Wamena – Sejumlah pencari kerja (pencaker) dari Provinsi Papua Pegunungan yang tergabung dalam Forum Pribumi Papua Pegunungan, Aliansi Honorer Nasional, Hi-Labewa, serta koordinator lapangan dari delapan kabupaten mendirikan posko aksi di depan Kantor Gubernur Papua Pegunungan, Senin (30/6/2025).
Di posko tersebut terlihat berbagai perlengkapan seperti kapak, kayu bakar, dan dandang yang digunakan untuk memasak air dan menyeduh kopi, sebagai penghangat selama aksi berlangsung.
Pendirian posko ini merupakan bentuk tuntutan kepada Gubernur Papua Pegunungan dan Badan Kepegawaian Daerah (BKD) atas belum ditanggapinya hasil seleksi Calon Pegawai Negeri Sipil (CPNS) tahun 2024.
Ketua Forum Pribumi Papua Pegunungan, Yusup Yikwa, menegaskan bahwa pihaknya akan tetap bertahan sampai ada kepastian pertemuan langsung dengan gubernur.

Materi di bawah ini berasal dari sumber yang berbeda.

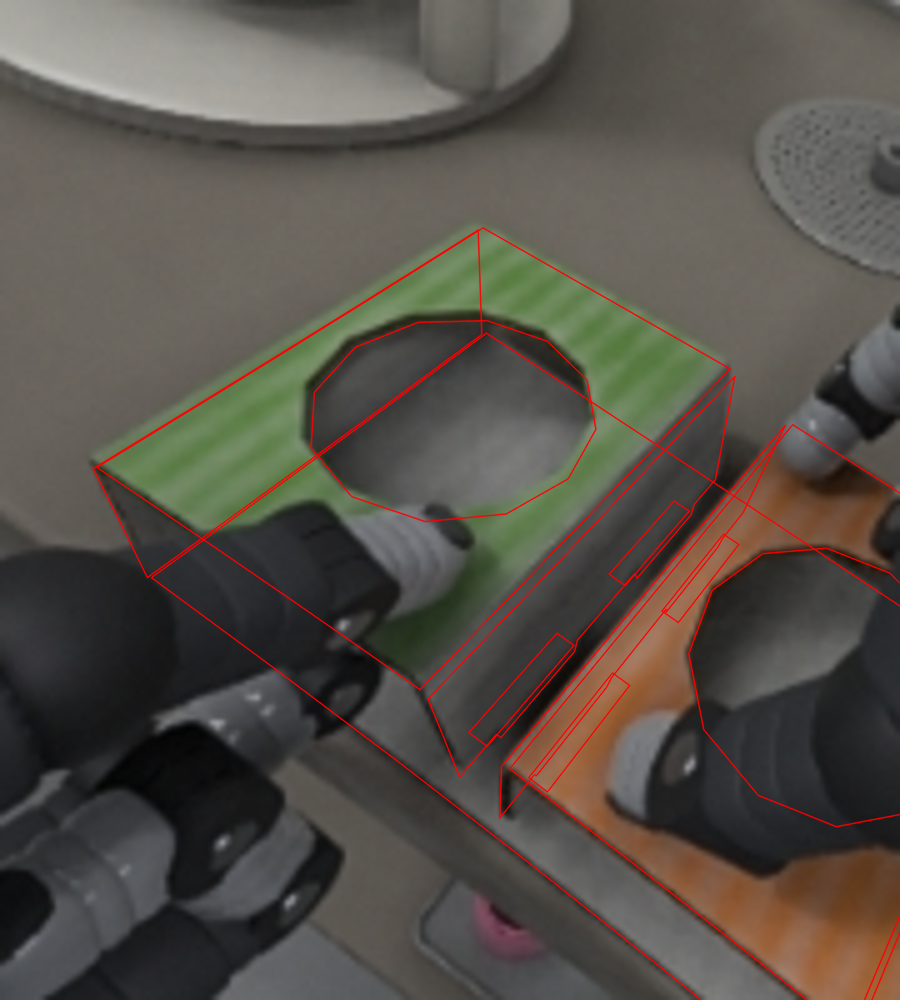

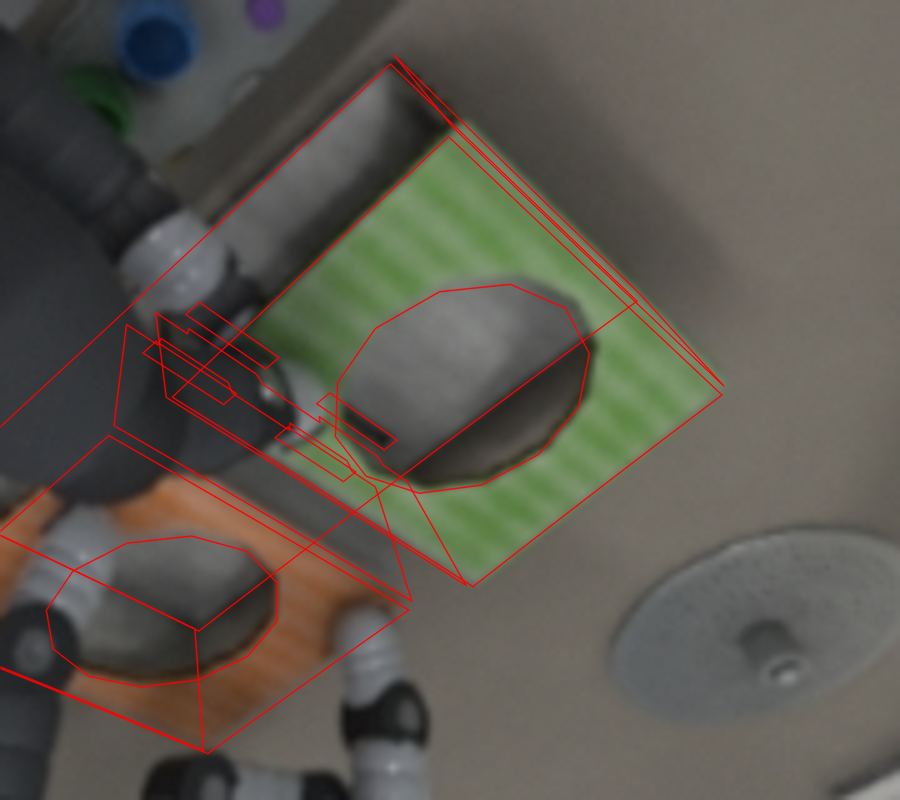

“Kami akan tetap bertahan di sini dengan membuka posko secara resmi sampai ada kepastian bertemu dengan Gubernur Papua Pegunungan terkait tuntutan kami,” ujarnya.

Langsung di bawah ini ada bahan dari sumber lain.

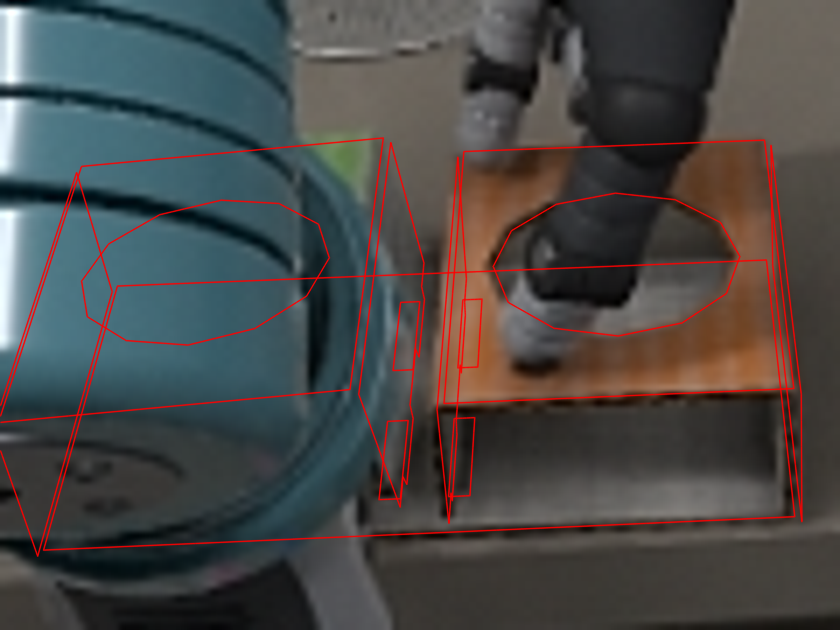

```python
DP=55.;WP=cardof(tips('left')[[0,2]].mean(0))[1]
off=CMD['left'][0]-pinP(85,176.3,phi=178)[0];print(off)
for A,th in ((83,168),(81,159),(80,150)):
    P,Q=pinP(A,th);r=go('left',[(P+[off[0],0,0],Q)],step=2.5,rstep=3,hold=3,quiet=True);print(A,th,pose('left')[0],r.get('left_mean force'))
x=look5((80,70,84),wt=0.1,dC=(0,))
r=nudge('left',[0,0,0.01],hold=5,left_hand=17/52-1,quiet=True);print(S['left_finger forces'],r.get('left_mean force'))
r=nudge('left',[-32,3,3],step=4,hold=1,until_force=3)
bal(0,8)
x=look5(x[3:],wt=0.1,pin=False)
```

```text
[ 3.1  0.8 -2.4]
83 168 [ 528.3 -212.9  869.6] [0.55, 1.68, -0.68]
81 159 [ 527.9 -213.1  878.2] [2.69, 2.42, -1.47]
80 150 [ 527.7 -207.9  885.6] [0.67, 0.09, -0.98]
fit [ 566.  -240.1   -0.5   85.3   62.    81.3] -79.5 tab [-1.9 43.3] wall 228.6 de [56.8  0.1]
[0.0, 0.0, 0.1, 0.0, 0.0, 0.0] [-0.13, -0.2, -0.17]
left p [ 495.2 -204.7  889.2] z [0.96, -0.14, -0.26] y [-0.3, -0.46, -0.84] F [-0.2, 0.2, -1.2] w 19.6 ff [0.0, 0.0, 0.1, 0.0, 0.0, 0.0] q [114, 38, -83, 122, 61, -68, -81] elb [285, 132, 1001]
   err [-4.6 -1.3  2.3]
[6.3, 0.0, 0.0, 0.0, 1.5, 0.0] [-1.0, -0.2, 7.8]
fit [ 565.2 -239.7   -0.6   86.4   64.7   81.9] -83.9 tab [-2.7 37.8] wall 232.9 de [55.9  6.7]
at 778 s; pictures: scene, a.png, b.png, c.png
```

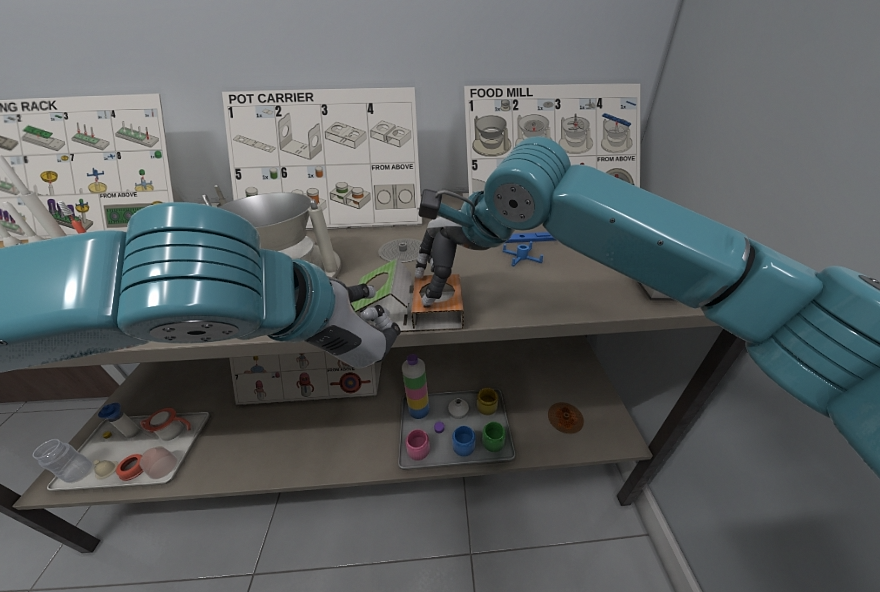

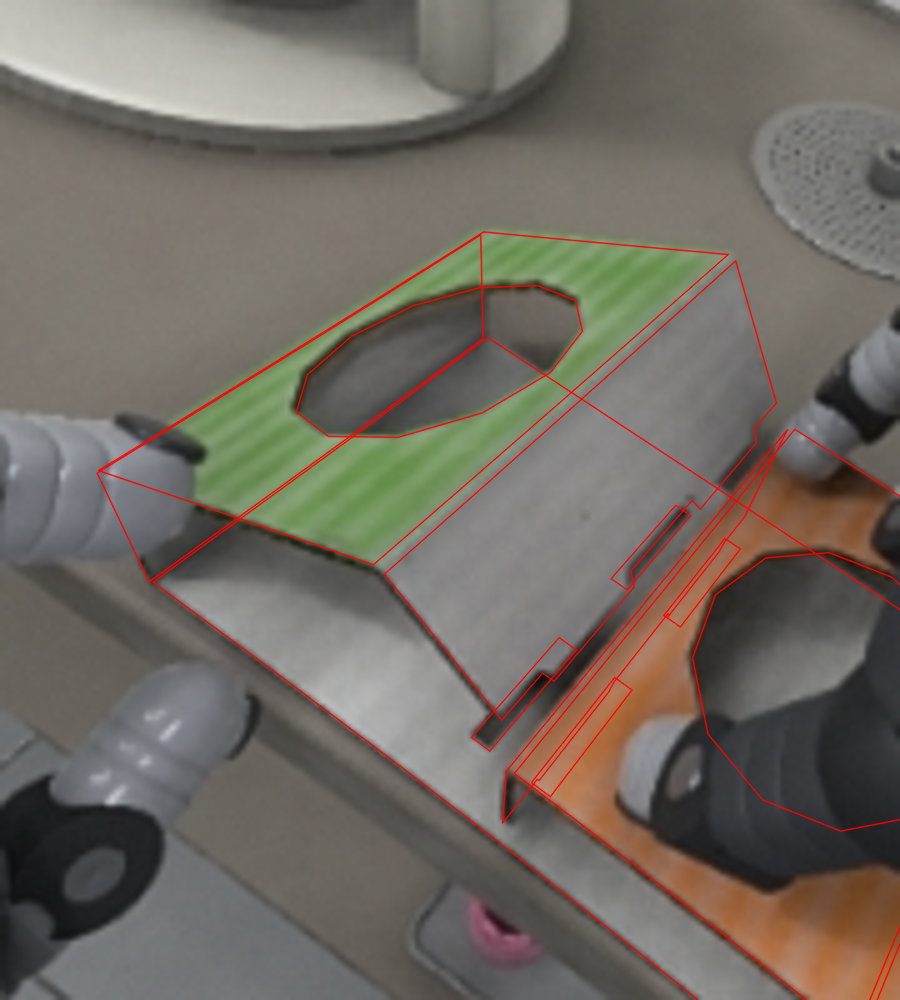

Adapun tuntutan yang disampaikan para pencaker mencakup:
1. Meminta kebijakan Gubernur terkait 251 formasi CPNS yang belum terisi di Provinsi Papua Pegunungan.
2. Mempertanyakan nasib 179 anak cucu perintis yang tidak lulus, sementara hanya 21 orang yang dinyatakan lolos; serta mendesak kebijakan afirmatif dari pemerintah provinsi.

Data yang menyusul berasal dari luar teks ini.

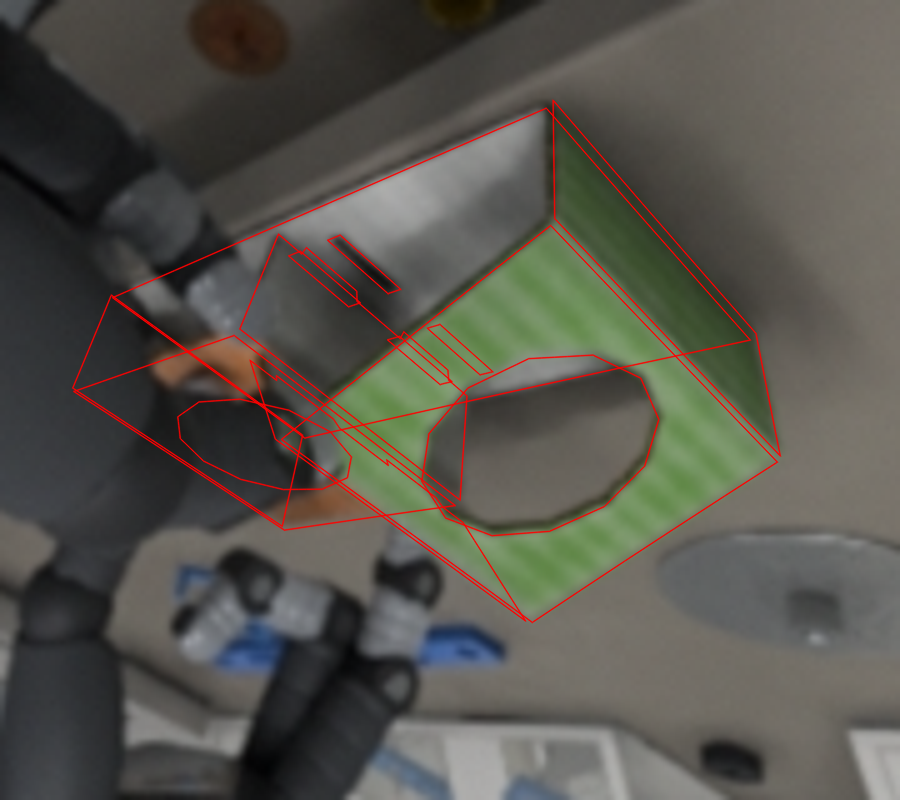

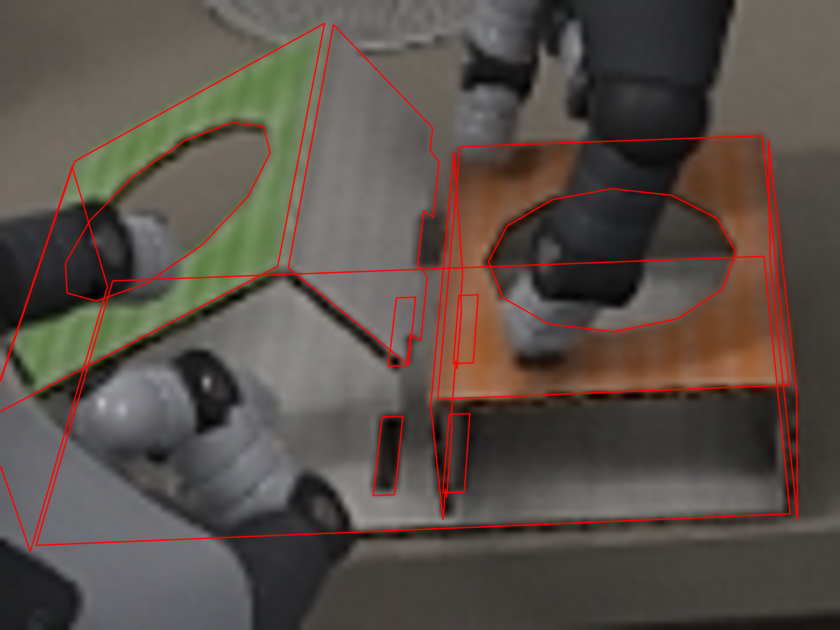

3. Mendesak optimalisasi seluruh kuota agar tidak ada formasi yang dikembalikan ke pemerintah pusat di Jakarta.
Ketua Himpunan Lahir Besar Wamena (Hi-Labewa), Samuel Pigai, juga menyampaikan pernyataan sikap.
“Kami meminta kepada pemerintah Provinsi Papua Pegunungan, dalam hal ini Bapak Gubernur, untuk membuka ruang dialog serta menghadirkan OPD terkait guna membahas aspirasi para pencaker. Tujuannya agar para pencaker tidak lagi turun ke jalan dan potensi konflik dapat diminimalkan.”Katanya
Samuel menilai, sejak pengumuman hasil Seleksi Kompetensi Dasar (SKD) CPNS, dinas terkait belum memfasilitasi pertemuan antara pencaker dan Gubernur, meskipun permintaan tersebut telah disuarakan dalam berbagai aksi.
Ia melanjutkan, ruang dialog yang terbuka akan memungkinkan para pencaker menyampaikan langsung aspirasi dan tuntutan kepada pemerintah provinsi. Dengan demikian, komunikasi dan kerja sama dapat terbangun lebih baik, serta potensi gangguan terhadap ketertiban umum dapat dicegah.
“Permintaan ini menunjukkan bahwa para pencaker ingin didengar secara langsung oleh Bapak Gubernur. Jika itu terjadi, suasana yang kondusif dan harmonis antara pemerintah dan pencaker bisa tercipta,” tutupnya.